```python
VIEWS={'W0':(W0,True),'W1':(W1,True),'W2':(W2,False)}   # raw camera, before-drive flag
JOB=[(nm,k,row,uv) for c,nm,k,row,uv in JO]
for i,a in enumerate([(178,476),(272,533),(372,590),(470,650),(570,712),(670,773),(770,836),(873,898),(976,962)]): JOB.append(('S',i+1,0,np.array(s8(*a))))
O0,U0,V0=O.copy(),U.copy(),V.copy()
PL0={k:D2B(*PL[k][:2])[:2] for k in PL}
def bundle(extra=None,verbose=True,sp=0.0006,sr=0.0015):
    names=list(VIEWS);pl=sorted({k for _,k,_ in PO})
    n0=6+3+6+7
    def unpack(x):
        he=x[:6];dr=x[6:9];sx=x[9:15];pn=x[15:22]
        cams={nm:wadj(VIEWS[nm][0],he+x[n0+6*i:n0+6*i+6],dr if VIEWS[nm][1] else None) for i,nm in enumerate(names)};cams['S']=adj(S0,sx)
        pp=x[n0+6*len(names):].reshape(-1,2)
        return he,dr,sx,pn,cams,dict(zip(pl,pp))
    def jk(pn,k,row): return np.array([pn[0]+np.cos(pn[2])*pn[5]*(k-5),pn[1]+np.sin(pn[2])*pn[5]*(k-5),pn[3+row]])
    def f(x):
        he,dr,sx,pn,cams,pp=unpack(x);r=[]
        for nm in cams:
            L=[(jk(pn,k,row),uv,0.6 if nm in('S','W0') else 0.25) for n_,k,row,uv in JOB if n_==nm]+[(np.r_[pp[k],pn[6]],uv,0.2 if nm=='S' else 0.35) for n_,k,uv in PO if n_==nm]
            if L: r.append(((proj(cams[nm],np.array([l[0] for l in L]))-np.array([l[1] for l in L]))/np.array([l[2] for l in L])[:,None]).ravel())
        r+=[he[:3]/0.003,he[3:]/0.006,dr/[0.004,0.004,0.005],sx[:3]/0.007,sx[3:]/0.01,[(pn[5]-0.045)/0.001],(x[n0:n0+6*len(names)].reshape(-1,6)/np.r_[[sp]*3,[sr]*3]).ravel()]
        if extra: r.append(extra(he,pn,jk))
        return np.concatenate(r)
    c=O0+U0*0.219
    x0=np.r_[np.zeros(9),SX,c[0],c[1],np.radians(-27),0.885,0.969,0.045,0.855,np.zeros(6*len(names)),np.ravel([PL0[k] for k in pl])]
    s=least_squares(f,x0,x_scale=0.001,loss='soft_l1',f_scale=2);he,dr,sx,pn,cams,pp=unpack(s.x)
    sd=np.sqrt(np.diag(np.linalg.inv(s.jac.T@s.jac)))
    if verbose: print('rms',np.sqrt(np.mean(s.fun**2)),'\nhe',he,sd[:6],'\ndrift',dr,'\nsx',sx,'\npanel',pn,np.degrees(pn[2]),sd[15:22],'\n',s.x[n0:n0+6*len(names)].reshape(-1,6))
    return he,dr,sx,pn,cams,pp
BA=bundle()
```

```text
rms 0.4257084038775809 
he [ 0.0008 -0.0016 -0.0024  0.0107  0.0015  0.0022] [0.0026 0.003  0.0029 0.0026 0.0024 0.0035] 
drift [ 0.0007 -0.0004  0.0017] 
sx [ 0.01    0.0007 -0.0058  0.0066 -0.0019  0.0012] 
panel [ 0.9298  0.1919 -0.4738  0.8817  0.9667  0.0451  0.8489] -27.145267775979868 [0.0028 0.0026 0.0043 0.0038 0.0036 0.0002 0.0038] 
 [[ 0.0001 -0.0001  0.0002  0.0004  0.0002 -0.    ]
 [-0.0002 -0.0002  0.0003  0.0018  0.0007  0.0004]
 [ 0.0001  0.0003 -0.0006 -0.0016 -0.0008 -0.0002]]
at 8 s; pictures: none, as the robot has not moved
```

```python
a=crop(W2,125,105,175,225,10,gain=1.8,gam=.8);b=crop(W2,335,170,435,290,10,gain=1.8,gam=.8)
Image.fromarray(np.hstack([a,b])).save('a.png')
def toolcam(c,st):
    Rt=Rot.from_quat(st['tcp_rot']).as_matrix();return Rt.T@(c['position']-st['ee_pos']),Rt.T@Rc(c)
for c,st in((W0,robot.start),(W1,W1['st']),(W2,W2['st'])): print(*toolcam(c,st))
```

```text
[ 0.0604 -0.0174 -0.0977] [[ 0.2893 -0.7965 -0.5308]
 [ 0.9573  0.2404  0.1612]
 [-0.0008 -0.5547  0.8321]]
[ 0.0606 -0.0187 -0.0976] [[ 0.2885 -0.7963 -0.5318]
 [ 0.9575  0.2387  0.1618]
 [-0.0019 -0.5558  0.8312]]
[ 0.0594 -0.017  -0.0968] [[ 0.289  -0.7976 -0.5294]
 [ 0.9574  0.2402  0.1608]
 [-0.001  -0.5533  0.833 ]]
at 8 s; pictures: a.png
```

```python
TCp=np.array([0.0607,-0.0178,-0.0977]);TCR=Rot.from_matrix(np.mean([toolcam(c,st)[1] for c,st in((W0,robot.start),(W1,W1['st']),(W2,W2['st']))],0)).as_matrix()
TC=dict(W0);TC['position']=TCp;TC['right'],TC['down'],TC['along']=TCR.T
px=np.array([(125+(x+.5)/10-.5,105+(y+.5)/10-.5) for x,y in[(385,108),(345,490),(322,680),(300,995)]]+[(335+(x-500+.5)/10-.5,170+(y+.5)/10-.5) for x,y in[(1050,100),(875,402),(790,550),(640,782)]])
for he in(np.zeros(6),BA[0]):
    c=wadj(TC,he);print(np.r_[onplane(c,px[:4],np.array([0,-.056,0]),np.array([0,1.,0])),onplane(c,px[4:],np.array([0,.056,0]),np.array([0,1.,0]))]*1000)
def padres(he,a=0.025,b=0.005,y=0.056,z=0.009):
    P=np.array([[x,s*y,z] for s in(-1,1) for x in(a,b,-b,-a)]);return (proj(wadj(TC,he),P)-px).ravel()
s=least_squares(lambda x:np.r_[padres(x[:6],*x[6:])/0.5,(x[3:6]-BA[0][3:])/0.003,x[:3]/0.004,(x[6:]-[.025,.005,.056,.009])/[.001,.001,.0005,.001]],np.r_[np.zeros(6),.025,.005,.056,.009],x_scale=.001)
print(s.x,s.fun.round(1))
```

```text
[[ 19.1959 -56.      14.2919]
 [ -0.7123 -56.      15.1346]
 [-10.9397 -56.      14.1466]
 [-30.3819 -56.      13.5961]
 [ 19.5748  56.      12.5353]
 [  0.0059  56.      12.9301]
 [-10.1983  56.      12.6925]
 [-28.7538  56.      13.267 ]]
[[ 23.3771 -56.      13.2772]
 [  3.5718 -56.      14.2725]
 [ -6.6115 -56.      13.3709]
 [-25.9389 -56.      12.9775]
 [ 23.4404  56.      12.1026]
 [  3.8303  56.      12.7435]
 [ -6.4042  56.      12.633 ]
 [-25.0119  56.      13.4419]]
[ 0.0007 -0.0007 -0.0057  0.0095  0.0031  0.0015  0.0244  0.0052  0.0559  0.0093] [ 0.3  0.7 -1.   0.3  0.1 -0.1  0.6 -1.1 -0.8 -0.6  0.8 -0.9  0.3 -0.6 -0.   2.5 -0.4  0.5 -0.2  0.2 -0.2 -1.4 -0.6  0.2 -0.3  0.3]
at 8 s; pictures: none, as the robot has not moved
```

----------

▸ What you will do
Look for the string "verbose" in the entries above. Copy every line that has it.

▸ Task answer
def bundle(extra=None,verbose=True,sp=0.0006,sr=0.0015):
    if verbose: print('rms',np.sqrt(np.mean(s.fun**2)),'\nhe',he,sd[:6],'\ndrift',dr,'\nsx',sx,'\npanel',pn,np.degrees(pn[2]),sd[15:22],'\n',s.x[n0:n0+6*len(names)].reshape(-1,6))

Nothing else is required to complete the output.